Principal investigator: Jack Waite, Southwest Research Institute
The SUrface Dust Mass Analyzer (SUDA) mass spectrometer instrument will measure the composition of small solid particles ejected from Europa, providing the opportunity to directly sample the surface and potential plumes on low-altitude flybys. The instrument is capable of identifying traces of organic and inorganic materials in the ice of ejecta.
Principal investigator: Sascha Kempf, University of Colorado Boulder
Since the Europa Clipper mission may not be able to easily modify its orbital trajectory or altitude to fly through the episodic water plumes, scientists and engineers working on the mission have investigated deploying from the spacecraft several miniaturized satellites of the CubeSat format, possibly driven by ion thrusters, to fly through the plumes and assess the habitability of Europa's internal ocean. Some early proposals include Mini-MAGGIE, DARCSIDE, and Sylph. The Europa Clipper would relay signals from the nanosatellites back to Earth. With propulsion, some nanosatellites could also be capable of entering orbit around Europa.Biosignature Explorer for Europa
NASA is also assessing the release of an additional 250 kg (550 lb) probe called Biosignature Explorer for Europa (BEE), that would be equipped with a basic bi-propellant engine and cold gas thrusters to be more agile and responsive to the episodic activity on Europa and sample and analyze the water plumes for biosignatures and life evidence before they are destroyed by radiation. The BEE plume probe would be equipped with a proven mass spectrometer combined with gas chromatograph separation.
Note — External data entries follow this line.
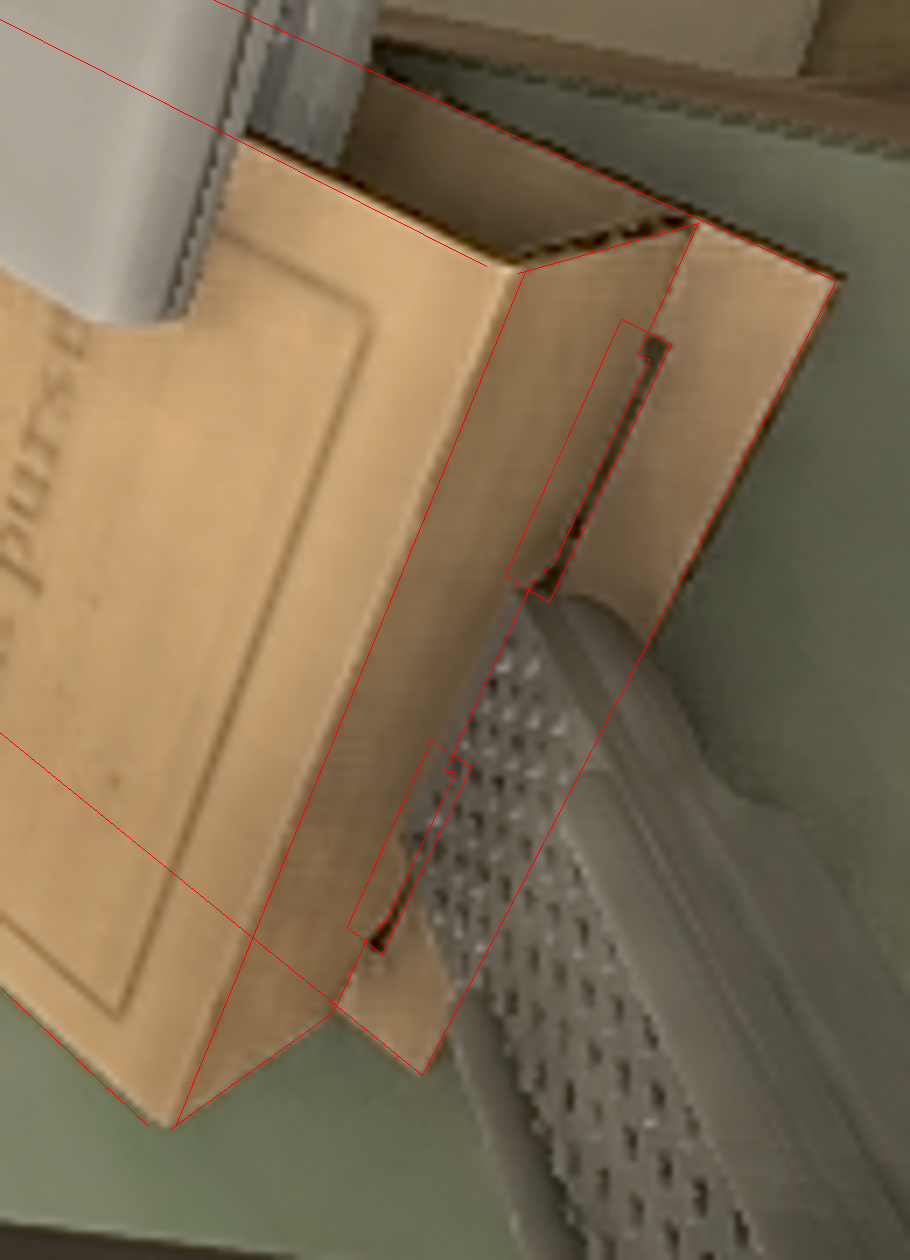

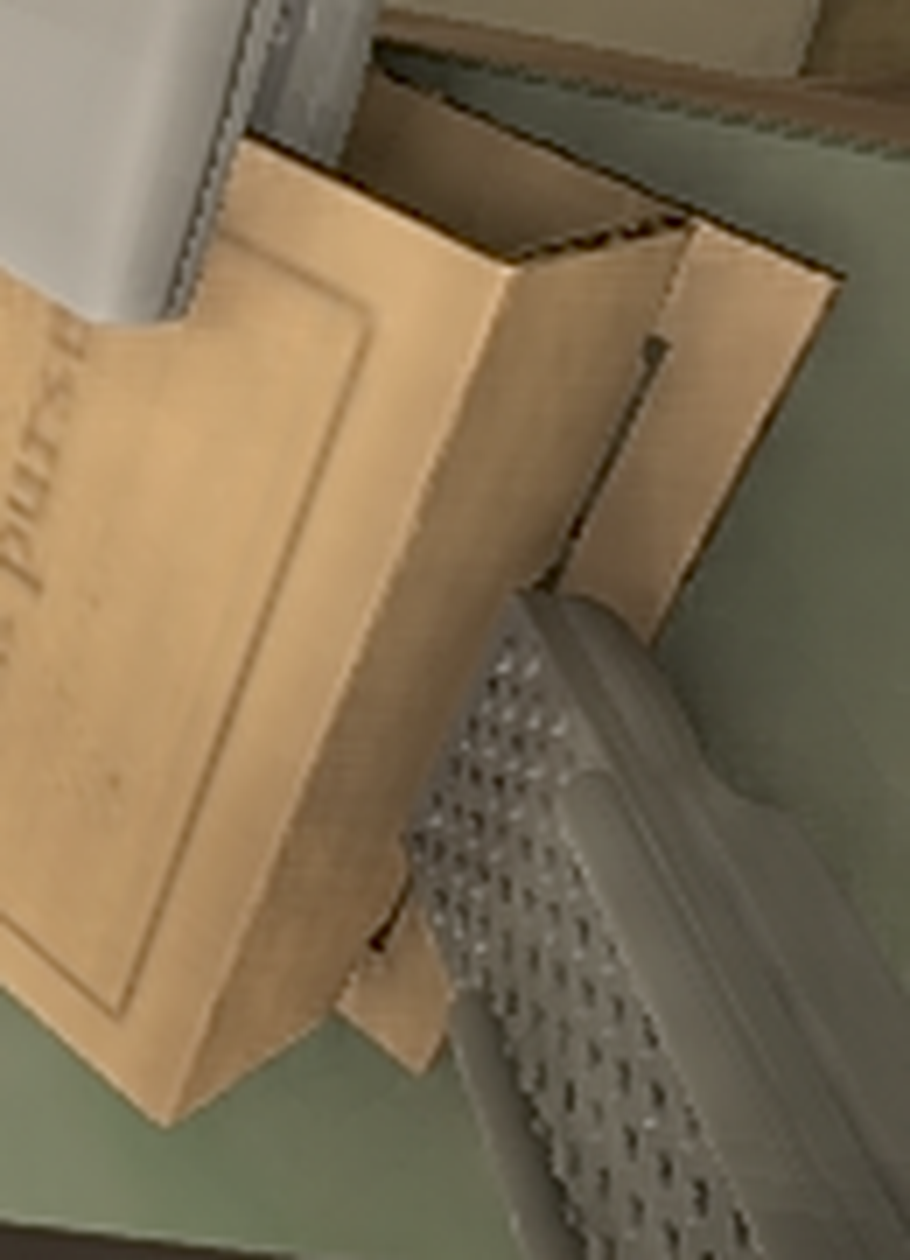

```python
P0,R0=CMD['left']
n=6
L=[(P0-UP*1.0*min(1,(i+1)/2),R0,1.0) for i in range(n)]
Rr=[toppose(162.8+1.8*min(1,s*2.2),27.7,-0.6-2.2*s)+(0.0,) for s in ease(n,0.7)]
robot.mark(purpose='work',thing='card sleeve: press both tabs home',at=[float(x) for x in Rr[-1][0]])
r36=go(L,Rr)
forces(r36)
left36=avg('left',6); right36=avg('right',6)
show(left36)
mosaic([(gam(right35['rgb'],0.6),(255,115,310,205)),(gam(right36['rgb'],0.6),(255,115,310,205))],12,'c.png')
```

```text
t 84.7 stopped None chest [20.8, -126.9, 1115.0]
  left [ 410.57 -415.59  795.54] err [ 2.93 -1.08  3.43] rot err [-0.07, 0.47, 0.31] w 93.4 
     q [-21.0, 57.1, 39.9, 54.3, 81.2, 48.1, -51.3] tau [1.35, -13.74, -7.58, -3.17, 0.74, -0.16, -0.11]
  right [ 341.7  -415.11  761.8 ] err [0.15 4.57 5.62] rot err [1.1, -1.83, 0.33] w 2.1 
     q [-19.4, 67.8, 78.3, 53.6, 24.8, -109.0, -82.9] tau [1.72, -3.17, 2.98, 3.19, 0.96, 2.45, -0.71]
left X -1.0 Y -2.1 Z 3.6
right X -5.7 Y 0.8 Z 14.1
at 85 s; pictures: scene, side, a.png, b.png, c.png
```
It would also carry a UV plume targeting camera as well as visible and IR cameras to image the active region with better resolution than the Clipper mother ship instruments. The BEE probe would fly through at 2-10 km altitude, then make a quick exit and perform its analysis far from the radiation belts.
An early Europa Clipper concept calls for a small lander about 1 meter in diameter, perhaps about 230 kg (510 lb) with a maximum of 30 kg (66 lb) for instruments. Suggested instruments are a mass spectrometer and a Raman spectrometer to determine the chemistry of the surface. The lander would be delivered to Europa by the main spacecraft and possibly require the sky crane system for a high precision, soft landing near an active crevasse. The lander would operate about 10 days on the surface using battery power.
The Europa Clipper would take about three years to image 95% of the surface of Europa at about 50 meters per pixel. With this data, scientists could then find a suitable landing site. By one estimate, including a lander could add as much as $1 billion to the mission's cost.
The NASA Europa Lander would be a separately launched spacecraft building on the EMFM mission. Previously, NASA had evaluated a lander attached to EMFM, but the strong congressional support lead to a full separate mission for the lander by 2016.
A baseline profile for the mission involved launch aboard an Atlas V 551. By using a Venus-Earth-Earth gravity assist trajectory the transit time to Jupiter would be about 6 years. The baseline design of Europa Clipper includes a launched with NASA's Space Launch System (SLS) heavy lift launch vehicle that could arrive at Jupiter on a direct trajectory in less than 3 years.